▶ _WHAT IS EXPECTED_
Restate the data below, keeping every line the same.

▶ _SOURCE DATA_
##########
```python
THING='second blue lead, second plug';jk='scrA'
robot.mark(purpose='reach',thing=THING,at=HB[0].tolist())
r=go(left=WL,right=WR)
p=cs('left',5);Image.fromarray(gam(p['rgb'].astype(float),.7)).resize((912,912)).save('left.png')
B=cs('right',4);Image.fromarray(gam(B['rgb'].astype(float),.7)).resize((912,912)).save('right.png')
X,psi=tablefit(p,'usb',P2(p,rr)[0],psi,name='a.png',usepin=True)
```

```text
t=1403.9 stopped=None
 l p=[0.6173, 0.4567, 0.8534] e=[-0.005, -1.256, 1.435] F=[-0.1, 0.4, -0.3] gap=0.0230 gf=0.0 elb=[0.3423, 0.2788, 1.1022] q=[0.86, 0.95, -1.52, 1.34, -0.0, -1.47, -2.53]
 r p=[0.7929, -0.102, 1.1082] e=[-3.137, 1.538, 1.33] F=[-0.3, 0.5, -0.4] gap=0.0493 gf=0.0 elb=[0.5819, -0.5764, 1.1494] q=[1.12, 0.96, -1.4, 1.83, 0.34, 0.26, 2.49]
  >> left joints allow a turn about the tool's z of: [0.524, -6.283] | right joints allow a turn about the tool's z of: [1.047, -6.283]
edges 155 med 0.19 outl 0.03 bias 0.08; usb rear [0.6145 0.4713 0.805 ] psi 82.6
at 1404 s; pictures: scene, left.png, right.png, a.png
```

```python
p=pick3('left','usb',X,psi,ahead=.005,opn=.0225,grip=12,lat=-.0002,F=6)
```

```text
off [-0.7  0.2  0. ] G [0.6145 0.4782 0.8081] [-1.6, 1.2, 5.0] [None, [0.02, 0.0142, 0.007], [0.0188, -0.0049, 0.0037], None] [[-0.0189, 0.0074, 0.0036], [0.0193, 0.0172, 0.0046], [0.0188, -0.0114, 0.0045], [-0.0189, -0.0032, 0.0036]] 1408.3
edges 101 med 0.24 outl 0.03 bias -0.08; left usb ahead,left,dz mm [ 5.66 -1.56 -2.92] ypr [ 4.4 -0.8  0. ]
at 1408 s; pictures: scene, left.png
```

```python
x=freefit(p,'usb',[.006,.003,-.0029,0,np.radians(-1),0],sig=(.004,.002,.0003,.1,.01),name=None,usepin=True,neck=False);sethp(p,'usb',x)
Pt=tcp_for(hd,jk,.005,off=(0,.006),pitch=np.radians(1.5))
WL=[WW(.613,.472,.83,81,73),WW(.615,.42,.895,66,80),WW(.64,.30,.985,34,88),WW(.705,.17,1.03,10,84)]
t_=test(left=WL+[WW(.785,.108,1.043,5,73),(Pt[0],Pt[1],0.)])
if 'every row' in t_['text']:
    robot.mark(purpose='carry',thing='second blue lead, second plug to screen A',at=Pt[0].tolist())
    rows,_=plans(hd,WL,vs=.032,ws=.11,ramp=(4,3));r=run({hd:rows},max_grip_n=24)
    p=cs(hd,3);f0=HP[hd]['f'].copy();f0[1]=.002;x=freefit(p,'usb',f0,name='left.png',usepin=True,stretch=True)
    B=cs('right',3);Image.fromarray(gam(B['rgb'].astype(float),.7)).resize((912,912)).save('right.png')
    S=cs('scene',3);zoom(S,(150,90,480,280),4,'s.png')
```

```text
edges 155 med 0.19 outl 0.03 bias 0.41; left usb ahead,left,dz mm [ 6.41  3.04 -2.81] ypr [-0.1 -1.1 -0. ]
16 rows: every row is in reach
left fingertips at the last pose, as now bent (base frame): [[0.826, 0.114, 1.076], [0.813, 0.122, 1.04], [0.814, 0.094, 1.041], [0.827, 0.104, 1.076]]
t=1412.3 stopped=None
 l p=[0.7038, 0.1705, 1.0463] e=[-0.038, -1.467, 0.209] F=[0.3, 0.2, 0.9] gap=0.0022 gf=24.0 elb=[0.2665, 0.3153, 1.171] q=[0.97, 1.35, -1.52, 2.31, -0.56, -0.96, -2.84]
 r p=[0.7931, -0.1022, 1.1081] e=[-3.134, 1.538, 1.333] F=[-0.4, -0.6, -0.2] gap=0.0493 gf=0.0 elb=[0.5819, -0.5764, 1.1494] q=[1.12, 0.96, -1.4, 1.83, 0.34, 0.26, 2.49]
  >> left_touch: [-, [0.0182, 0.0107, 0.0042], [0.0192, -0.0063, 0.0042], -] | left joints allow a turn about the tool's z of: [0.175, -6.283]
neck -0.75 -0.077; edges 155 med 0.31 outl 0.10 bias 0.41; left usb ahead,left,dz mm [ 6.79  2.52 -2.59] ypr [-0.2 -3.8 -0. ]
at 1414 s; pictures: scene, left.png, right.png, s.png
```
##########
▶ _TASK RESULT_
```python
THING='second blue lead, second plug';jk='scrA'
robot.mark(purpose='reach',thing=THING,at=HB[0].tolist())
r=go(left=WL,right=WR)
p=cs('left',5);Image.fromarray(gam(p['rgb'].astype(float),.7)).resize((912,912)).save('left.png')
B=cs('right',4);Image.fromarray(gam(B['rgb'].astype(float),.7)).resize((912,912)).save('right.png')
X,psi=tablefit(p,'usb',P2(p,rr)[0],psi,name='a.png',usepin=True)
```

```text
t=1403.9 stopped=None
 l p=[0.6173, 0.4567, 0.8534] e=[-0.005, -1.256, 1.435] F=[-0.1, 0.4, -0.3] gap=0.0230 gf=0.0 elb=[0.3423, 0.2788, 1.1022] q=[0.86, 0.95, -1.52, 1.34, -0.0, -1.47, -2.53]
 r p=[0.7929, -0.102, 1.1082] e=[-3.137, 1.538, 1.33] F=[-0.3, 0.5, -0.4] gap=0.0493 gf=0.0 elb=[0.5819, -0.5764, 1.1494] q=[1.12, 0.96, -1.4, 1.83, 0.34, 0.26, 2.49]
  >> left joints allow a turn about the tool's z of: [0.524, -6.283] | right joints allow a turn about the tool's z of: [1.047, -6.283]
edges 155 med 0.19 outl 0.03 bias 0.08; usb rear [0.6145 0.4713 0.805 ] psi 82.6
at 1404 s; pictures: scene, left.png, right.png, a.png
```

```python
p=pick3('left','usb',X,psi,ahead=.005,opn=.0225,grip=12,lat=-.0002,F=6)
```

```text
off [-0.7  0.2  0. ] G [0.6145 0.4782 0.8081] [-1.6, 1.2, 5.0] [None, [0.02, 0.0142, 0.007], [0.0188, -0.0049, 0.0037], None] [[-0.0189, 0.0074, 0.0036], [0.0193, 0.0172, 0.0046], [0.0188, -0.0114, 0.0045], [-0.0189, -0.0032, 0.0036]] 1408.3
edges 101 med 0.24 outl 0.03 bias -0.08; left usb ahead,left,dz mm [ 5.66 -1.56 -2.92] ypr [ 4.4 -0.8  0. ]
at 1408 s; pictures: scene, left.png
```

```python
x=freefit(p,'usb',[.006,.003,-.0029,0,np.radians(-1),0],sig=(.004,.002,.0003,.1,.01),name=None,usepin=True,neck=False);sethp(p,'usb',x)
Pt=tcp_for(hd,jk,.005,off=(0,.006),pitch=np.radians(1.5))
WL=[WW(.613,.472,.83,81,73),WW(.615,.42,.895,66,80),WW(.64,.30,.985,34,88),WW(.705,.17,1.03,10,84)]
t_=test(left=WL+[WW(.785,.108,1.043,5,73),(Pt[0],Pt[1],0.)])
if 'every row' in t_['text']:
    robot.mark(purpose='carry',thing='second blue lead, second plug to screen A',at=Pt[0].tolist())
    rows,_=plans(hd,WL,vs=.032,ws=.11,ramp=(4,3));r=run({hd:rows},max_grip_n=24)
    p=cs(hd,3);f0=HP[hd]['f'].copy();f0[1]=.002;x=freefit(p,'usb',f0,name='left.png',usepin=True,stretch=True)
    B=cs('right',3);Image.fromarray(gam(B['rgb'].astype(float),.7)).resize((912,912)).save('right.png')
    S=cs('scene',3);zoom(S,(150,90,480,280),4,'s.png')
```

```text
edges 155 med 0.19 outl 0.03 bias 0.41; left usb ahead,left,dz mm [ 6.41  3.04 -2.81] ypr [-0.1 -1.1 -0. ]
16 rows: every row is in reach
left fingertips at the last pose, as now bent (base frame): [[0.826, 0.114, 1.076], [0.813, 0.122, 1.04], [0.814, 0.094, 1.041], [0.827, 0.104, 1.076]]
t=1412.3 stopped=None
 l p=[0.7038, 0.1705, 1.0463] e=[-0.038, -1.467, 0.209] F=[0.3, 0.2, 0.9] gap=0.0022 gf=24.0 elb=[0.2665, 0.3153, 1.171] q=[0.97, 1.35, -1.52, 2.31, -0.56, -0.96, -2.84]
 r p=[0.7931, -0.1022, 1.1081] e=[-3.134, 1.538, 1.333] F=[-0.4, -0.6, -0.2] gap=0.0493 gf=0.0 elb=[0.5819, -0.5764, 1.1494] q=[1.12, 0.96, -1.4, 1.83, 0.34, 0.26, 2.49]
  >> left_touch: [-, [0.0182, 0.0107, 0.0042], [0.0192, -0.0063, 0.0042], -] | left joints allow a turn about the tool's z of: [0.175, -6.283]
neck -0.75 -0.077; edges 155 med 0.31 outl 0.10 bias 0.41; left usb ahead,left,dz mm [ 6.79  2.52 -2.59] ypr [-0.2 -3.8 -0. ]
at 1414 s; pictures: scene, left.png, right.png, s.png
```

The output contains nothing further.